(С какой стати его понесло на эту электричку? Своей дачи не было, у единственных друзей дома Еремеевых, пять лет назад уехавших к сыну в Испанию, был участок по Курской.) Разве что шел по проспекту Мира, свернул на Сущевку, дошел до Савеловского — не понимая, где он и что с ним? Был, впрочем, крошечный шанс, что он просто сбежал от семьи, ушел туда, где жена и сын не отягощали его совесть вечным напоминанием о бедности и неустроенности, и живет теперь у провинциальной медсестры, колет дрова, воспитывает ее сына от первого брака, — но в эту жалкую идиллию Свиридов не верил ни секунды. Он все-таки знал отца.

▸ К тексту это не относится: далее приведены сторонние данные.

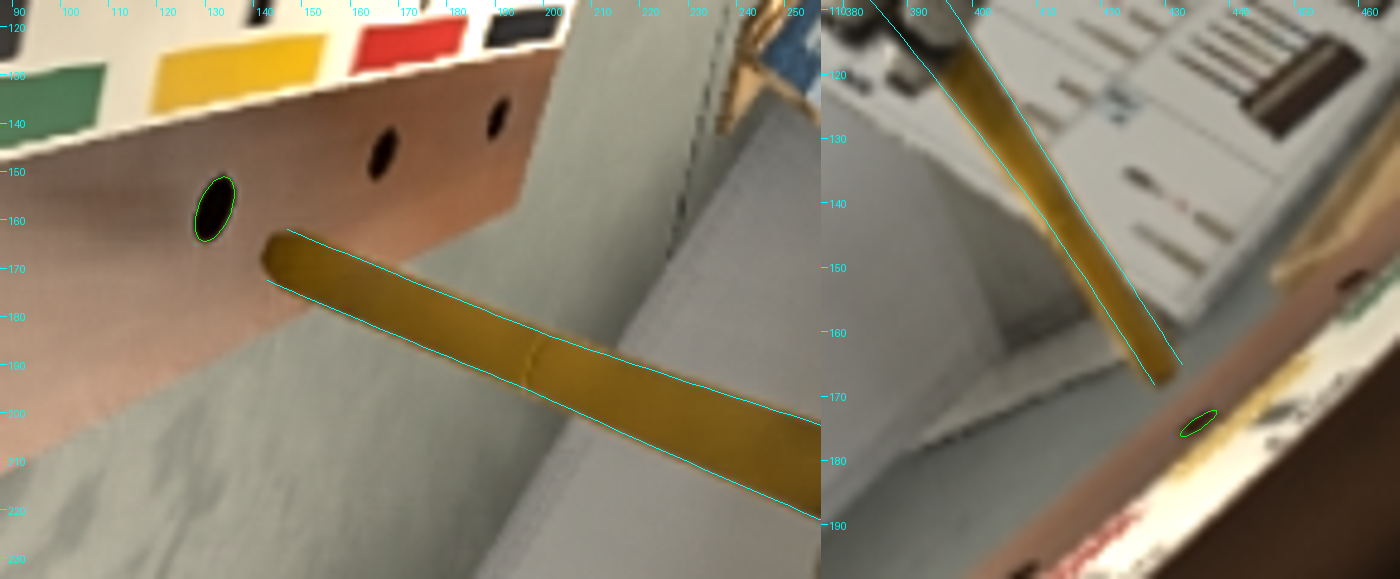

Менты ничего не делали, да у Свиридова с матерью и не было рычагов, чтобы заставить их шевелиться. Тут молодые, здоровые исчезали каждый день, чтобы обнаружиться по весне в лесополосе, — кому было дело до явно рехнувшегося старика? «Альцгеймер», сказала тогда мать, я должна была давно понять по этой эмоциональной глухоте, по желанию свернуться калачиком, забиться в темноту, но пойми, я боялась даже допускать эту возможность; Свиридов понимал. Они обзванивали больницы, расклеивали объявления по Савеловской ветке — все напрасно, и Свиридов с особенным вниманием изучал истории внезапной амнезии, когда житель Владивостока вдруг обнаруживался в Таганроге, раздетый, обобранный, ничего не помнящий. Из таких историй у него получилась потом «Крыша»: их было удивительно много, больше полусотни, и во всех жертвами оказывались мужчины средних лет, отцы семейств, внезапно исхищенные из обыденности и лишенные памяти.

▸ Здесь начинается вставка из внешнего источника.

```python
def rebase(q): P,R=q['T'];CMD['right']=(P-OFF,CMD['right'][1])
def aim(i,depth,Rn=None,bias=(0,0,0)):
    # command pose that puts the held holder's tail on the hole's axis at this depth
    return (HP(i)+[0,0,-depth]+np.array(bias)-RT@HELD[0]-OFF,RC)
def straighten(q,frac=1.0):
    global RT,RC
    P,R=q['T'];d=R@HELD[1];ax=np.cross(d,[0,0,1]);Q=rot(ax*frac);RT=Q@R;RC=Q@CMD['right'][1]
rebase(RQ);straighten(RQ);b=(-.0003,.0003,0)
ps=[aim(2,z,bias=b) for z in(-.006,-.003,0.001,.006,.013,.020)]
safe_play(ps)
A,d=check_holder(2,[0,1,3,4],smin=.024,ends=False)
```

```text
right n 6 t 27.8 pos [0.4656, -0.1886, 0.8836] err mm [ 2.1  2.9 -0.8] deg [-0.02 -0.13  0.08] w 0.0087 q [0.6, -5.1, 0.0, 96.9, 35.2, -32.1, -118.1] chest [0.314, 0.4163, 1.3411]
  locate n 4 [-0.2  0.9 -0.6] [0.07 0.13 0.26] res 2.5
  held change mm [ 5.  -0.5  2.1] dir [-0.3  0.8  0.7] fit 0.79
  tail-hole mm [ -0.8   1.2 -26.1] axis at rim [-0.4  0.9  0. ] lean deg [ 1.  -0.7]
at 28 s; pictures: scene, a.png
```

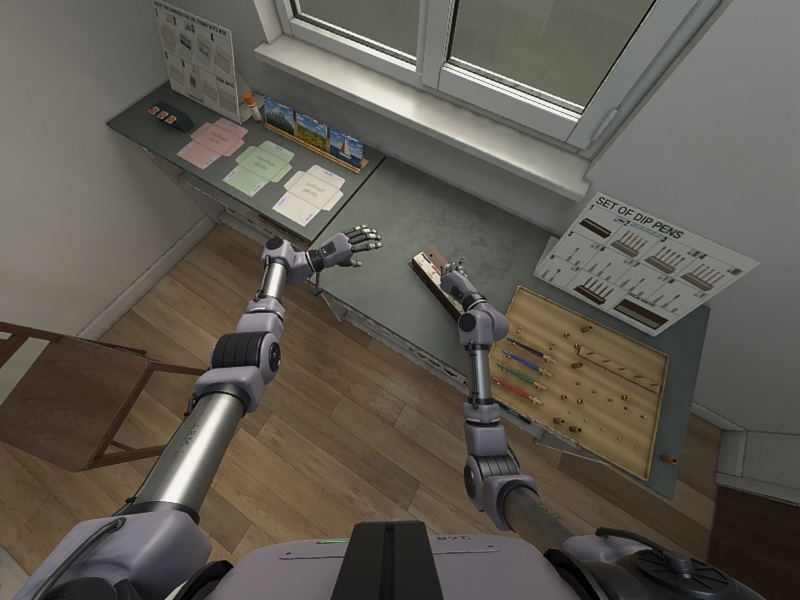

Ужасней всего было представлять, что отец и теперь бродит по Подмосковью, а то и по стране, ночует где придется, просит милостыни, сидит в провинциальной психушке, работает на страшной плантации — и все морщится, все ловит за хвост ускользающую мысль. Хотя, конечно, его давно сбросили с какого-нибудь ночного поезда, или убили на вокзале, или обобрали безжалостные беспризорники, или сам он замерз в ноябре, когда ударили внезапные бесснежные холода. Куда срывались вдруг эти сорокалетние отцы семейств, потрясенные внезапным озарением вроде того, что все напрасно? Отцу, правда, было под шестьдесят. Мать с того сентября год не спала по ночам, не выпускала Свиридова из дома после девяти вечера, изводила его и себя упреками — Свиридов потому и не съезжал из дома до двадцати пяти лет, что боялся оставить ее одну, и теперь навещал по два раза в неделю, благо близко.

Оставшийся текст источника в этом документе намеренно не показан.